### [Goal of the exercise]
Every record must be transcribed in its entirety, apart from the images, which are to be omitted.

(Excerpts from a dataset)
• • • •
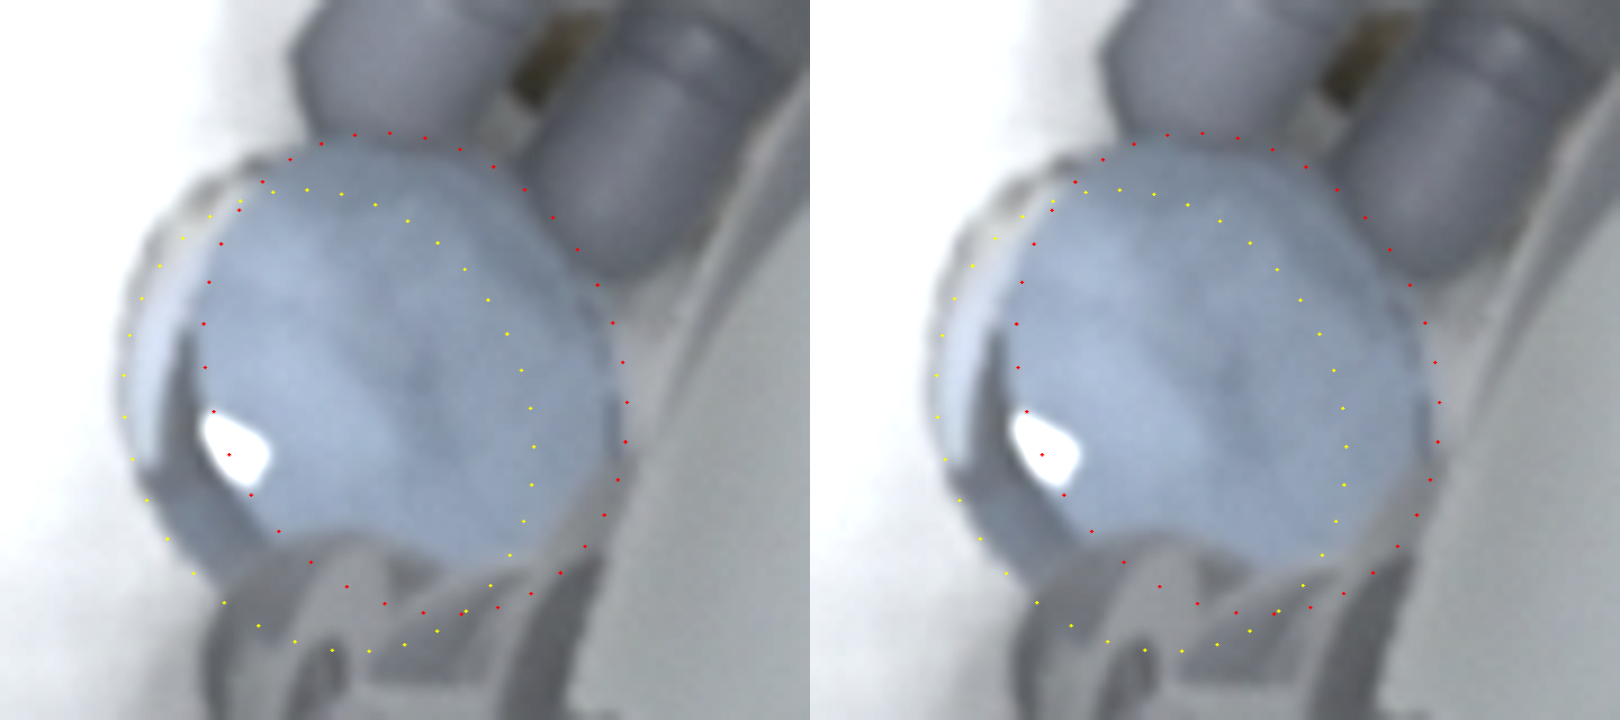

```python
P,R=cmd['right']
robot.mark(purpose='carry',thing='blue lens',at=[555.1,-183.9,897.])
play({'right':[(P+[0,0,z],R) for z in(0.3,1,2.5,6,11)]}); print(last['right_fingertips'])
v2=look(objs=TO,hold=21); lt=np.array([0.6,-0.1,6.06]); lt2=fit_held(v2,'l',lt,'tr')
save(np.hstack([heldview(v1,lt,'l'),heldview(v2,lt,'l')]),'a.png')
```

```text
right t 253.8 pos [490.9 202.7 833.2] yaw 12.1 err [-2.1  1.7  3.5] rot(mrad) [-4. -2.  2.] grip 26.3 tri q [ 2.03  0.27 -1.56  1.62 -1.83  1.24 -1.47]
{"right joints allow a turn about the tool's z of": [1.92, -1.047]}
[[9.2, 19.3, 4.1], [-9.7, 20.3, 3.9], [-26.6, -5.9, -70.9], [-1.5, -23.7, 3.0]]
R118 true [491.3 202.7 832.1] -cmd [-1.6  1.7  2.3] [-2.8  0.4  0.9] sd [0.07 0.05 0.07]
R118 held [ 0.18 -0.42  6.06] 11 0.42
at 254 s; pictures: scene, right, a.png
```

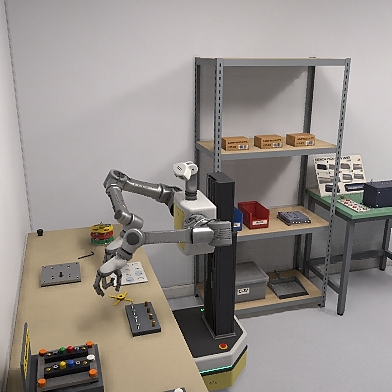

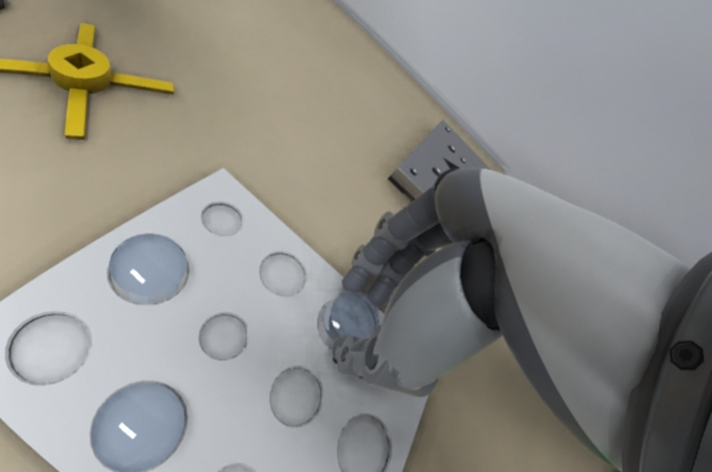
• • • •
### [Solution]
```python
P,R=cmd['right']
robot.mark(purpose='carry',thing='blue lens',at=[555.1,-183.9,897.])
play({'right':[(P+[0,0,z],R) for z in(0.3,1,2.5,6,11)]}); print(last['right_fingertips'])
v2=look(objs=TO,hold=21); lt=np.array([0.6,-0.1,6.06]); lt2=fit_held(v2,'l',lt,'tr')
save(np.hstack([heldview(v1,lt,'l'),heldview(v2,lt,'l')]),'a.png')
```

```text
right t 253.8 pos [490.9 202.7 833.2] yaw 12.1 err [-2.1  1.7  3.5] rot(mrad) [-4. -2.  2.] grip 26.3 tri q [ 2.03  0.27 -1.56  1.62 -1.83  1.24 -1.47]
{"right joints allow a turn about the tool's z of": [1.92, -1.047]}
[[9.2, 19.3, 4.1], [-9.7, 20.3, 3.9], [-26.6, -5.9, -70.9], [-1.5, -23.7, 3.0]]
R118 true [491.3 202.7 832.1] -cmd [-1.6  1.7  2.3] [-2.8  0.4  0.9] sd [0.07 0.05 0.07]
R118 held [ 0.18 -0.42  6.06] 11 0.42
at 254 s; pictures: scene, right, a.png
```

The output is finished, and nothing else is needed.